Optimizing draw calls and garbage collection
Draw calls occur when the GPU renders an object’s mesh, materials, and textures. High draw call overhead creates bottlenecks. Object pooling, batching, culling, and LODs optimize renders.
Excessive memory allocations and deallocations increase garbage collection pauses. Reusing objects via pools minimizes allocations. Efficient data layouts also improve cache utilization and access speeds.
Automating Testing
Automated testing enables rapid validation of new changes to prevent functionality and stability regressions. Unit tests exercise specific functions. Integration tests validate interactions between systems. UI tests confirm usability flows. Test automation spots issues early, reducing costs and time.
Implementing unit testing
Unit tests validate individual functions and classes by injecting inputs and checking outputs match expectations. Tests pinpoint where new changes break existing contracts early on.
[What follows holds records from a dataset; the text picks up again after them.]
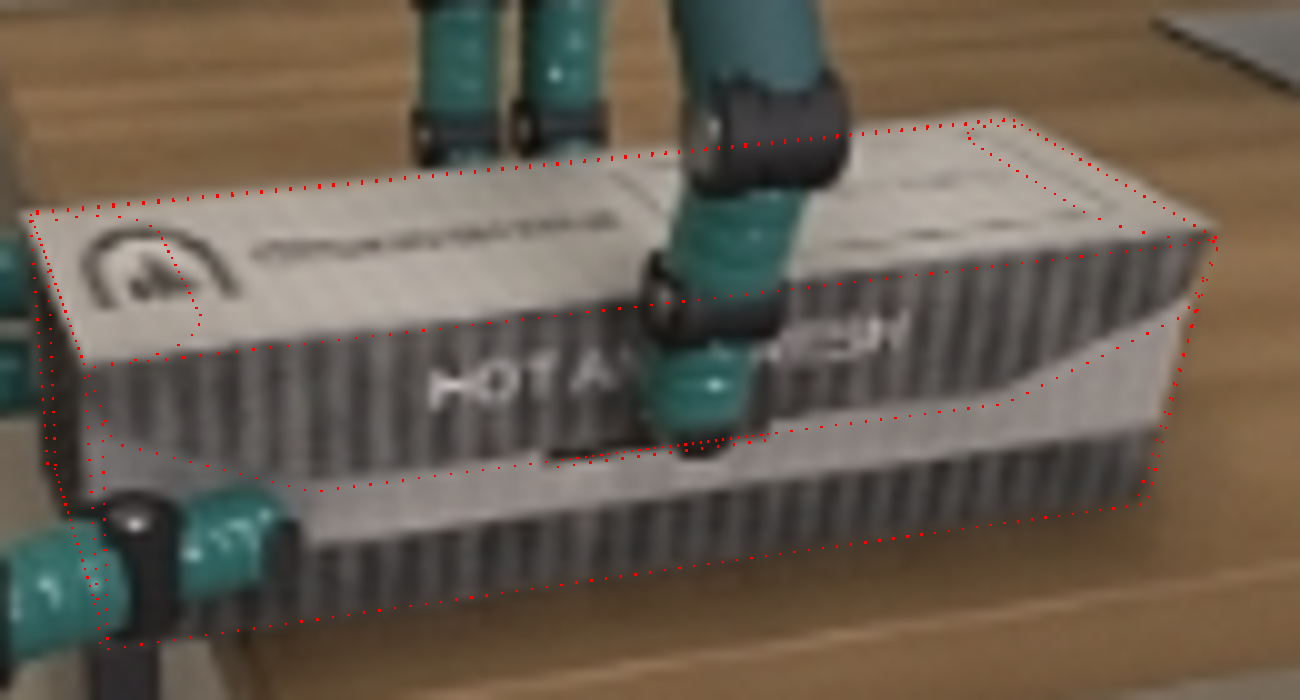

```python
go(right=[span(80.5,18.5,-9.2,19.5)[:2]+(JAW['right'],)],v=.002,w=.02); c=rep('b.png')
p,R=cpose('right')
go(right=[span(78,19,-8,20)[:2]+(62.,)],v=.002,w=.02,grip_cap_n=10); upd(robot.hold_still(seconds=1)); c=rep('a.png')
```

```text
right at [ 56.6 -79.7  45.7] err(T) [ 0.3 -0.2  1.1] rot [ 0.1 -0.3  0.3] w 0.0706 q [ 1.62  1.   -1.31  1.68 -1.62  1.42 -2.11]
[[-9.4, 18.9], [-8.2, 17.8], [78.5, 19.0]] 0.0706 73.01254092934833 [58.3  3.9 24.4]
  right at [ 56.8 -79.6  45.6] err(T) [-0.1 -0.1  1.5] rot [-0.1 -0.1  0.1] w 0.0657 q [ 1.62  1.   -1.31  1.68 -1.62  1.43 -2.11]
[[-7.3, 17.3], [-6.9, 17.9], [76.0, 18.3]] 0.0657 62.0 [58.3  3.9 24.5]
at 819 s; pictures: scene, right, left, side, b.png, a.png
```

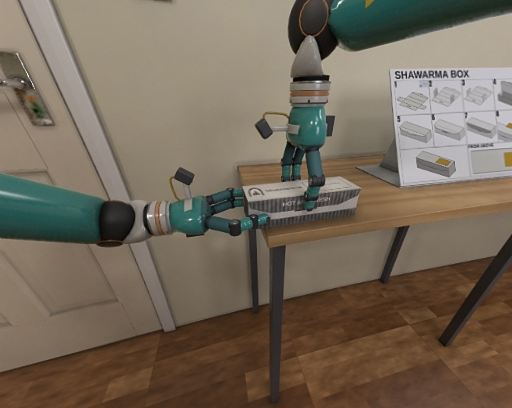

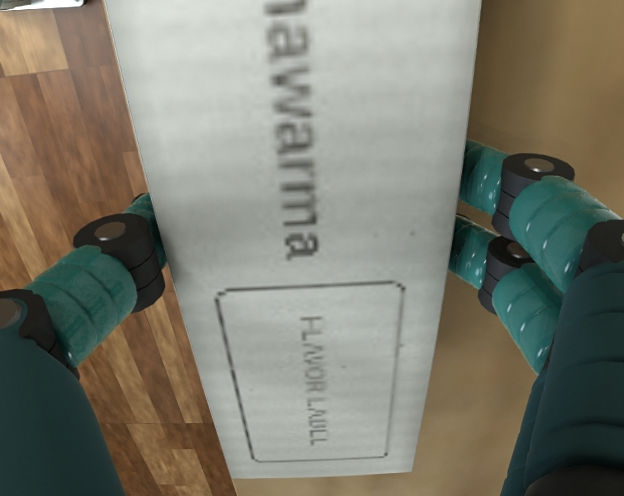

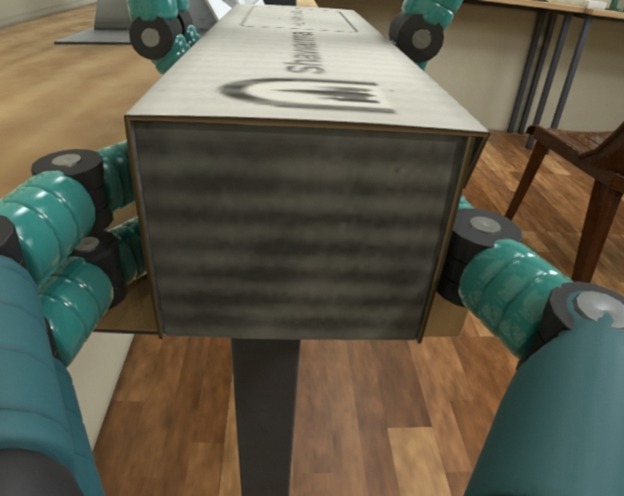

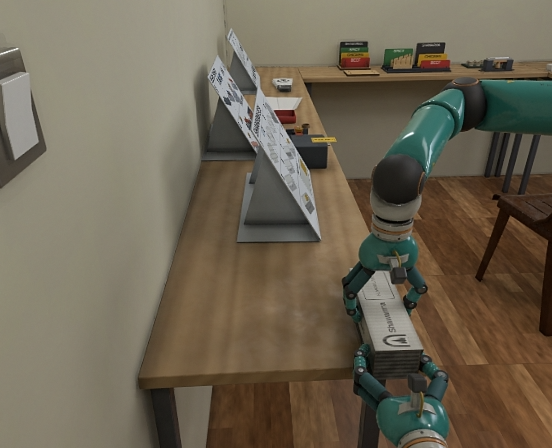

For example, a damage calculation routine would test different attack values yield excepted health changes. Tests run automatically on code changes via frameworks like NUnit, bypassing manual verification.
Enabling continuous integration
CI systems automatically build, test, analyze, and validate project health every time code gets checked in. Fast feedback speeds up fixing issues before functionality diverges significantly.
Services like Jenkins and Circle CI integrate with version control systems to drive automation. Code does not get merged until all tests pass, ensuring mainline stability. Engineers spend less time on ventures that end up getting scrapped.
Adding automated playtesting
Smoke tests drive game clients through key scenarios to validate responsiveness, stability, and correctness. Recording macro tools streamline authoring tests without manual scripting. AI agents can also drive procedural playthroughs.
For example, Perforce’s Perfecto offers test recording, replay, and analysis capabilities for mobile game test automation. Tests exercise journeys like tutorials, purchases, battles, and progression enabling regression detection.